Николай опустил ключ в карман подрясника и обернулся. Тоня покинула группу прихожанок, стоящих в стороне, и подходила к нему слегка вихляющей походкой. Девка была в самом соку, кровь с молоком; её груди и ягодицы казались упругими, как мячики. Юбка и блузка были ей маловаты; мячики рвались наружу, как бы призывая парней проверить их упругость.
Ишь как идёт! – подумал Николай. – А ведь лет через десять расползётся, как квашня. Для городской это стало бы трагедией, а она и внимания не обратит, как будто так и надо.
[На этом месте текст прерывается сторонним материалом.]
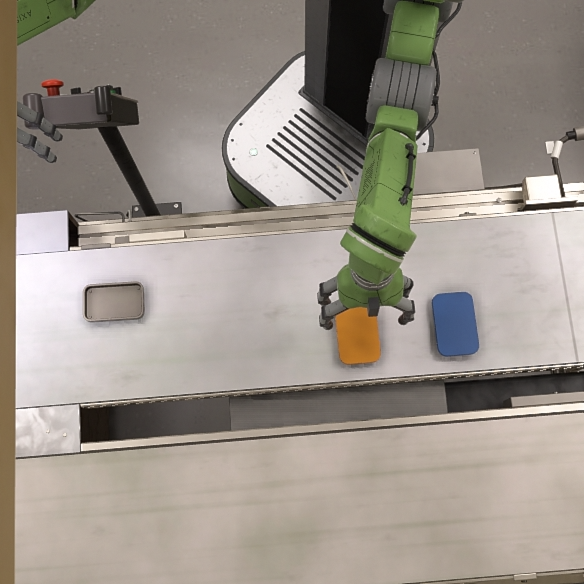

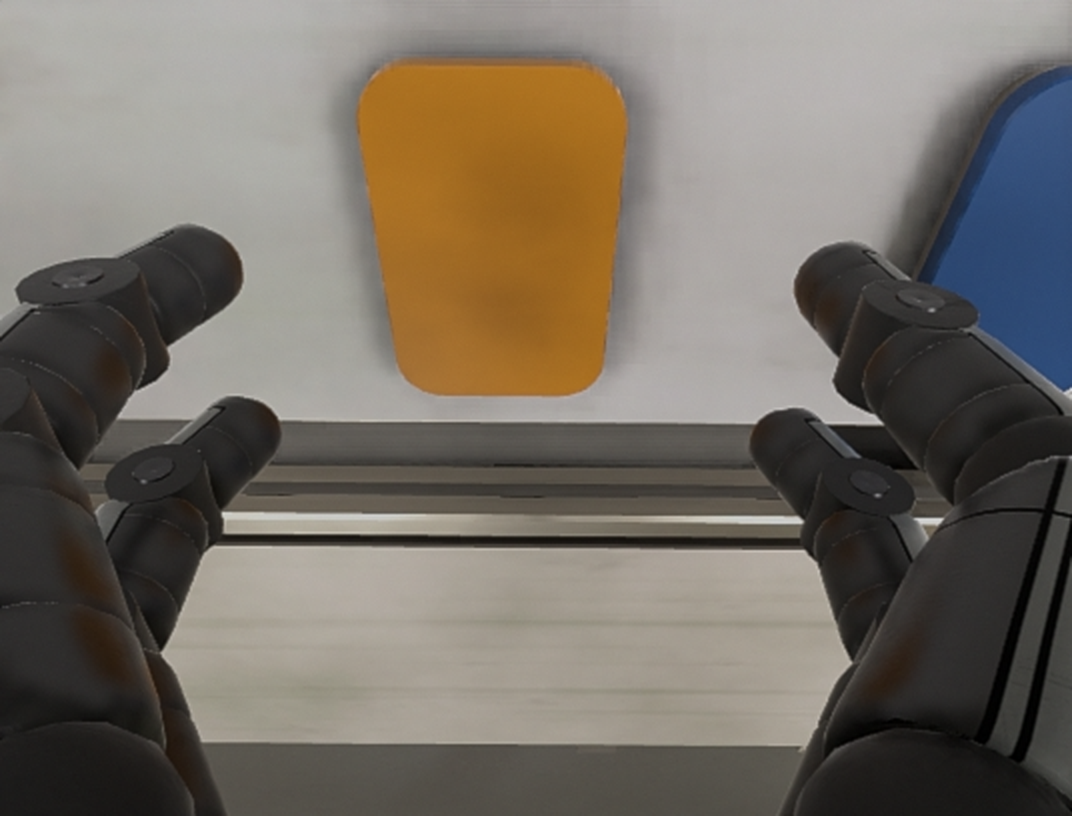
У неё другое на уме – мечтает стать попадьёй, родить пять-шесть огольцов и пить по вечерам чай с малиновым вареньем. Простое женское счастье, имеет право. Но ему-то это за что? Вот, уже подходит, сейчас опять начнёт.
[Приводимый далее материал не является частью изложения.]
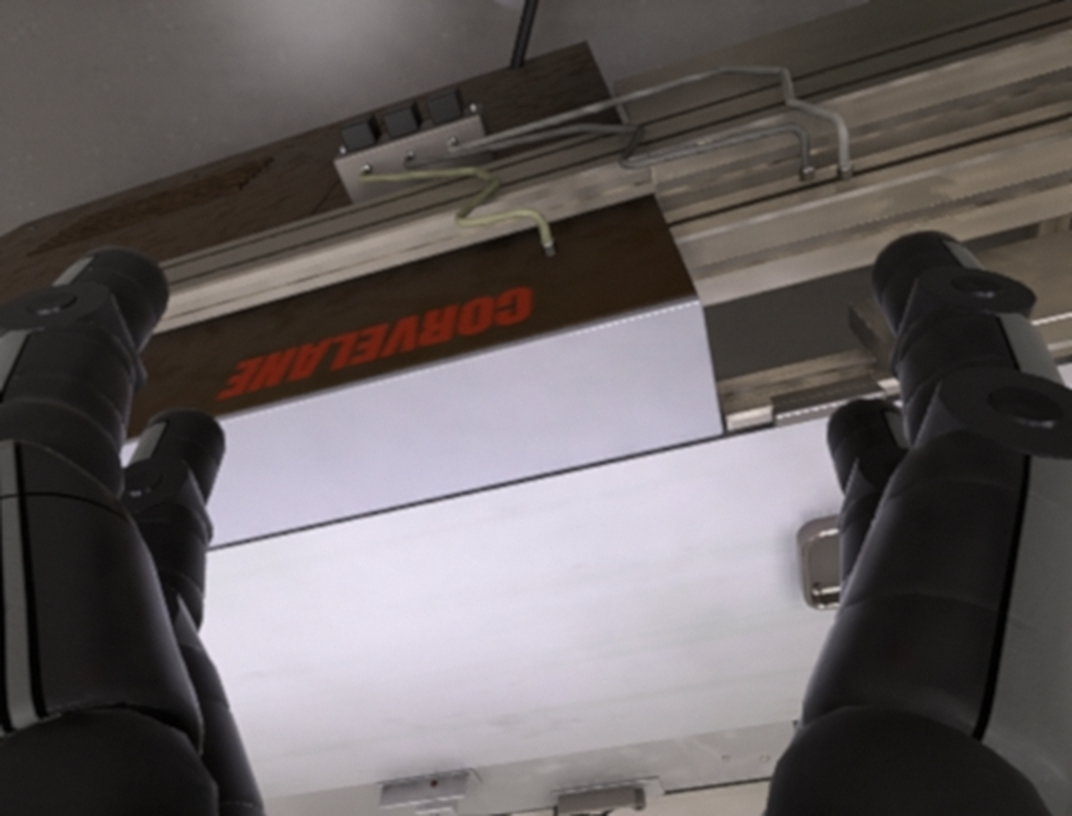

Николай не ошибся, он услышал то же, что и всегда.
– Батюшка, я согрешила!
– Что, опять сон?
– Опять, опять! Он, проклятущий!
– Тот же самый?
– Нет, новый! Про колокольцы. Снилось мне, что сижу я в избе, и вдруг на улице зазвенели колокольцы. Я окно распахнула, высунулась, чтобы посмотреть, а тут вы сзади подошли, юбку мне задрали…
– Хватит! – прервал её Николай. – Мне уже всё понятно. Сон грешный, но твоей вины тут нет. Прочтёшь перед сном «Отче наш» десять раз, и будет с тебя. Всё, дочь моя, иди и не греши.
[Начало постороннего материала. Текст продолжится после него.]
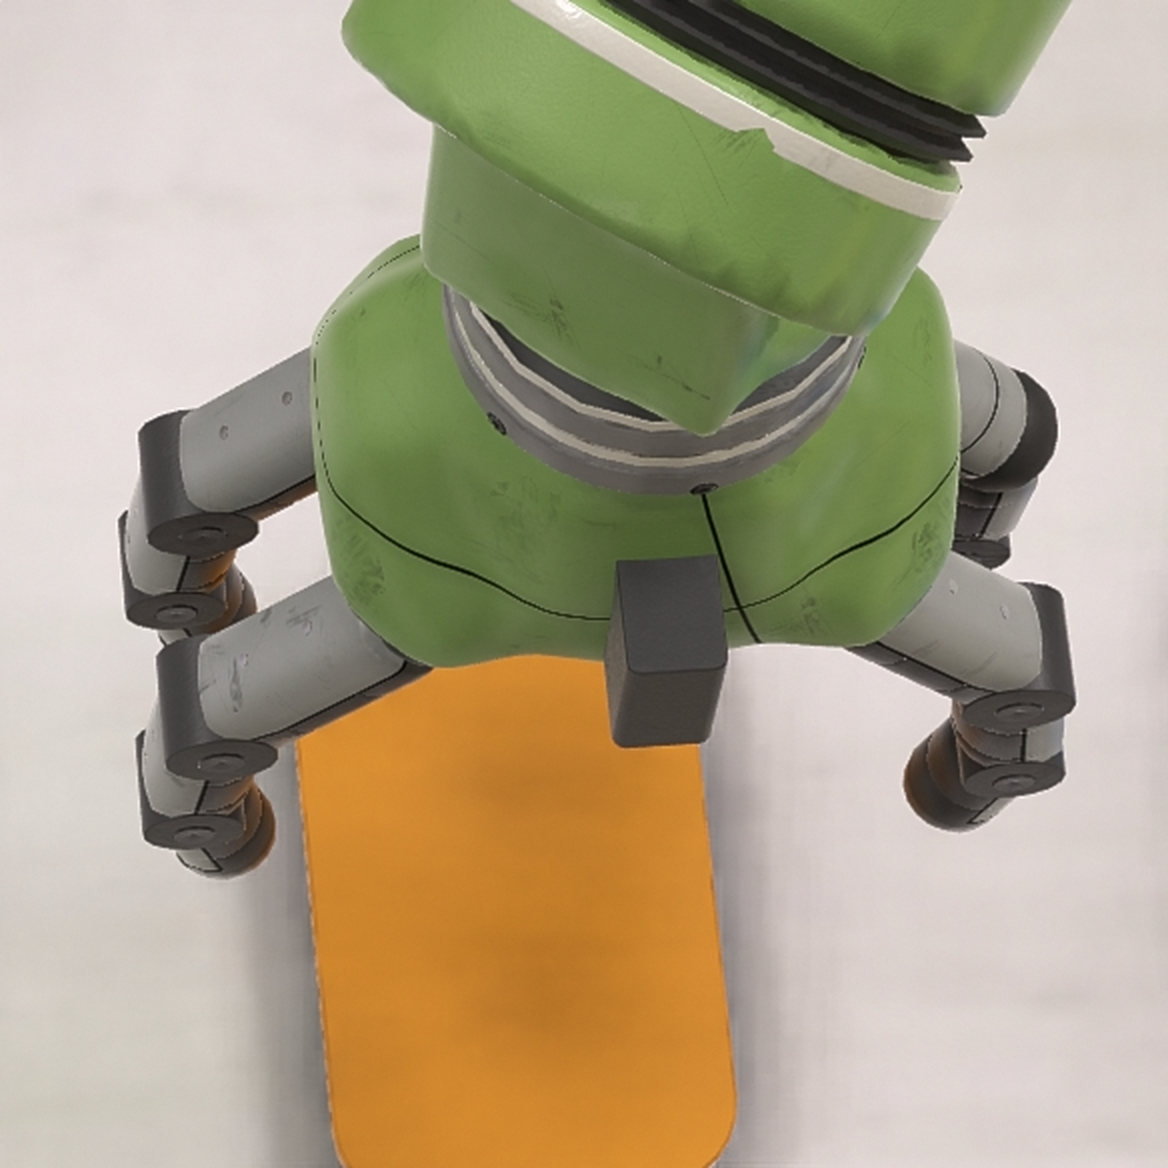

Он обошёл Тоню и быстрым шагом направился к своей избе. На него слова «дочь моя» действовали как холодный душ – ещё бы, это же прямая отсылка к табу на инцест. А Тоньке хоть бы что; она называла его батюшкой и тут же норовила рассказать очередной выдуманный сон, где он был в роли героя-любовника. Наивная девка надеялась, что такой незатейливый способ соблазнения в конце концов подействует. Но надеялась она напрасно, батюшку её эротические фантазии ничуть не возбуждали. Мыслями он был уже далеко – дома Николая ждала его чертовка.
2
Черти любят являться людям с бодуна, и чертовка не стала исключением. В тот вечер Николай напился вусмерть; да и как было не напиться. Позвонил бывший ротный, сказал, что Дёмин повесился. Димка Дёмин, старый друг, боевой офицер. Он остался без ног, подорвавшись на мине в Змеином ущелье. Когда в госпитале ему принесли орден, сказал, что на хрен ему эта железка, лучше бы наградили именным оружием. Николай тогда подумал, что это было бы совсем не лучше, это был бы такой соблазн… А оно вот как в итоге обернулось…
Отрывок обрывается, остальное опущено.